Patients were a mean age of 57, and a little more than half were female. Most were white, had a college degree or higher, and were married.

Their diagnoses included, for the control and intervention arms, respectively: acute lymphoblastic leukemia (9%, 5%), acute myeloid leukemia/myelodysplastic syndromes (30%, 30%), myelofibrosis/chronic myeloid leukemia (9%, 10%), lymphoma (33%, 23%), and multiple myeloma (19%, 33%).

Results

At baseline, patients in each group had comparable QOL and mood scores.

However, at Week 2, after ANCOVA adjustment for baseline scores, patients in the intervention arm had a clinically and statistically significant effect of the intervention in all areas measured except for the PHQ-9 depression score.

In particular, the HADS depression and anxiety scores were significantly improved, at P=0.008 and P<0.001, respectively, compared to control.

At 3 months, the FACT-BMT (P=0.048), HADS-Depression (P=0.002), PHQ-9-Depression (P=0.002), and  PTSD symptom (P=0.002) scores were significantly improved in the intervention group.

And at 6 months, the HADS-Depression assessment (P=0.024), the PHQ-9-Depression assessment (P=0.027), and the PTSD symptom assessment (P=0.013) remained significantly improved. However, there were no significant differences in anxiety between the 2 groups.

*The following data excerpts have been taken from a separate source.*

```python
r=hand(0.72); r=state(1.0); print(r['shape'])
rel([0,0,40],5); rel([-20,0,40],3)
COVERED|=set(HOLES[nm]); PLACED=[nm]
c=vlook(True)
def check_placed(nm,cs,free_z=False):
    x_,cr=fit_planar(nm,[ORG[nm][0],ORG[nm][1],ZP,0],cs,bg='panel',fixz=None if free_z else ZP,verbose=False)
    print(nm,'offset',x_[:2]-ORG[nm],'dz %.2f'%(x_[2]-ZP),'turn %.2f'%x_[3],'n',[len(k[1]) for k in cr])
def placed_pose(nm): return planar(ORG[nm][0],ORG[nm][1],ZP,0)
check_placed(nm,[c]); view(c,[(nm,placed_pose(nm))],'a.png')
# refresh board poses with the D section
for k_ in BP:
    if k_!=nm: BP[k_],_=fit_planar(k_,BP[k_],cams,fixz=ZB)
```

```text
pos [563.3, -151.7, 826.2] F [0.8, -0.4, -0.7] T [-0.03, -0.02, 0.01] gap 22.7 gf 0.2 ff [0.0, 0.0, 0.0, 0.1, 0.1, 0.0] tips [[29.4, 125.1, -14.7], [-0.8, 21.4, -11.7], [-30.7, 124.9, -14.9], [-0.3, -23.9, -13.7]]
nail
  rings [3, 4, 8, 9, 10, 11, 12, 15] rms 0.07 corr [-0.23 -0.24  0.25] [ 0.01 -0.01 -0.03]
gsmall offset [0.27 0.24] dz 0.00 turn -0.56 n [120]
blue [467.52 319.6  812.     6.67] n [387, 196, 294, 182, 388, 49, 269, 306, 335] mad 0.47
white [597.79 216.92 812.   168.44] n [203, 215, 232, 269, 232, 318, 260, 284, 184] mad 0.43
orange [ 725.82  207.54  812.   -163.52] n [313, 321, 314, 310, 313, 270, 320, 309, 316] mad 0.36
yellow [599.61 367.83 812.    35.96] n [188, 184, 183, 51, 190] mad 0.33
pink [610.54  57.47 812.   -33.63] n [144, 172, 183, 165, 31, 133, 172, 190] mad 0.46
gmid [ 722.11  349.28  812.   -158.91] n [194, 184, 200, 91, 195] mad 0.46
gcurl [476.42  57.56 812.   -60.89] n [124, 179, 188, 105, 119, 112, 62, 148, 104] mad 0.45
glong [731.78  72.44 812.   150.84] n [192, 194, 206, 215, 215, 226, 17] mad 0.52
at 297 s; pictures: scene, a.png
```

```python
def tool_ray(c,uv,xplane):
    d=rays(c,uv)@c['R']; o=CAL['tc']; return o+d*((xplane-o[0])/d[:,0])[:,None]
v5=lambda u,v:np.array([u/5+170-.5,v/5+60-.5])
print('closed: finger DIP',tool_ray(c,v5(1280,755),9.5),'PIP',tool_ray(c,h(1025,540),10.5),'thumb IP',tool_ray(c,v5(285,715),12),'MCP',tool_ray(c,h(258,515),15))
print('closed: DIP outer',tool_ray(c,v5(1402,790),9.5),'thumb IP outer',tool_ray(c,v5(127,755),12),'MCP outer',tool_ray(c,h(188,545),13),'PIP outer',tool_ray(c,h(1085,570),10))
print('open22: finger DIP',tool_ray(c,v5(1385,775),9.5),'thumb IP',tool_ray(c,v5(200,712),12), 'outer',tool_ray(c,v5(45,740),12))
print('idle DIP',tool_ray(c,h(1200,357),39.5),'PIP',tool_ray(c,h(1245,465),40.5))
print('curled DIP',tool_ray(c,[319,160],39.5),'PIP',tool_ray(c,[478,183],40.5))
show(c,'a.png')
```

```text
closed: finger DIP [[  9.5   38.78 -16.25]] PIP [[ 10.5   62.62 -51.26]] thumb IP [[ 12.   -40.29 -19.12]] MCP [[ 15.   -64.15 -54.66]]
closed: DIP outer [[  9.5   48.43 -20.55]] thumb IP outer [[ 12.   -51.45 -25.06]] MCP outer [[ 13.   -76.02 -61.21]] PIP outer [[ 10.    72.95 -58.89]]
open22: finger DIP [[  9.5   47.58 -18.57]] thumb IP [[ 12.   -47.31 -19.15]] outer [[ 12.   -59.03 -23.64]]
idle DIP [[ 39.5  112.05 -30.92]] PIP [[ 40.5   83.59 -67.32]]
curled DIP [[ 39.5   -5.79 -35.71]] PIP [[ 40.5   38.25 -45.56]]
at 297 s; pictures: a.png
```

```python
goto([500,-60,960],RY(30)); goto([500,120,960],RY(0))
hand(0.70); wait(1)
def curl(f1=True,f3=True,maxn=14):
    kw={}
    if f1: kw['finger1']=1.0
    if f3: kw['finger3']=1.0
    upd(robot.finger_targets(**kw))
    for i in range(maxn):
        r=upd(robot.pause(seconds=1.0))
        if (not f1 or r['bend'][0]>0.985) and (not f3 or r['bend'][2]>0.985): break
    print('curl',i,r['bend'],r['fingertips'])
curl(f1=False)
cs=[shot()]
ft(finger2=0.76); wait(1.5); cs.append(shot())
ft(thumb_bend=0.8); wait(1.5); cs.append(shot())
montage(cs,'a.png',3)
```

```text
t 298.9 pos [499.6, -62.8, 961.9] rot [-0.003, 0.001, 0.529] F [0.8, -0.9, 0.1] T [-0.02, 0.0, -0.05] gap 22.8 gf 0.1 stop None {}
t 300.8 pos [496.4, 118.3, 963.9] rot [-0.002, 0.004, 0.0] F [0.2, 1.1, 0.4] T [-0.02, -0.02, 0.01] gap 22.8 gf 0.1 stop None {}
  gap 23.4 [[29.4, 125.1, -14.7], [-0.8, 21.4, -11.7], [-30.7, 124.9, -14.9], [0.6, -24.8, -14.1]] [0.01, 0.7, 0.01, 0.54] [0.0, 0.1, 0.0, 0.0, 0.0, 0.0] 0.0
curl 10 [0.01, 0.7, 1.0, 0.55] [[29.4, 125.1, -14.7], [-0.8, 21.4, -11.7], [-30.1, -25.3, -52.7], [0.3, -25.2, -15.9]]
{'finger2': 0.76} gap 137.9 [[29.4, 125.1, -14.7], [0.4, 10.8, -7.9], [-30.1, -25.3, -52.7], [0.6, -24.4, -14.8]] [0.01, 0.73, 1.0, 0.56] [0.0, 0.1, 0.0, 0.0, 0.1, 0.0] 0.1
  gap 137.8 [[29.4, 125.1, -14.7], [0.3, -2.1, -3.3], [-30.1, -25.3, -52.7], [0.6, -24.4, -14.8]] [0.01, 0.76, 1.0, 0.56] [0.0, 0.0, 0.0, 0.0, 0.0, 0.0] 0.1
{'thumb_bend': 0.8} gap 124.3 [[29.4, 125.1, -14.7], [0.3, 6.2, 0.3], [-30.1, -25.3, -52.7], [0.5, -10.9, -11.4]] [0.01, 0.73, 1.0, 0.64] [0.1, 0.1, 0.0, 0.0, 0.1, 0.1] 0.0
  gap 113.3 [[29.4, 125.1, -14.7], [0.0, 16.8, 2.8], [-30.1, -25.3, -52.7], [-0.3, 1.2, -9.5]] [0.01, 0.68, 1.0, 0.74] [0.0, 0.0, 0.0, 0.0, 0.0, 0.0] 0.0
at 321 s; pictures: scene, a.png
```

The researchers concluded that a relatively brief inpatient care intervention led to “remarkable sustained improvements” in depression and post-traumatic stress symptoms at 3 and 6 months after HSCT.

“This is the first study showing the benefits of palliative care for patients with hematologic malignancies undergoing stem cell transplant,” Dr El-Jawahri said.

 

 

“It’s also the first study showing the benefits of palliative care for patients with cancer pursuing curative therapy and extends the potential benefit of palliative care in a population of patients with serious illness. [T]he significant part of what palliative care does is helping patients and families cope with serious and potentially life-threatening illness.”

The researchers recommend future studies to evaluate the impact of early integration of palliative care for this patient population.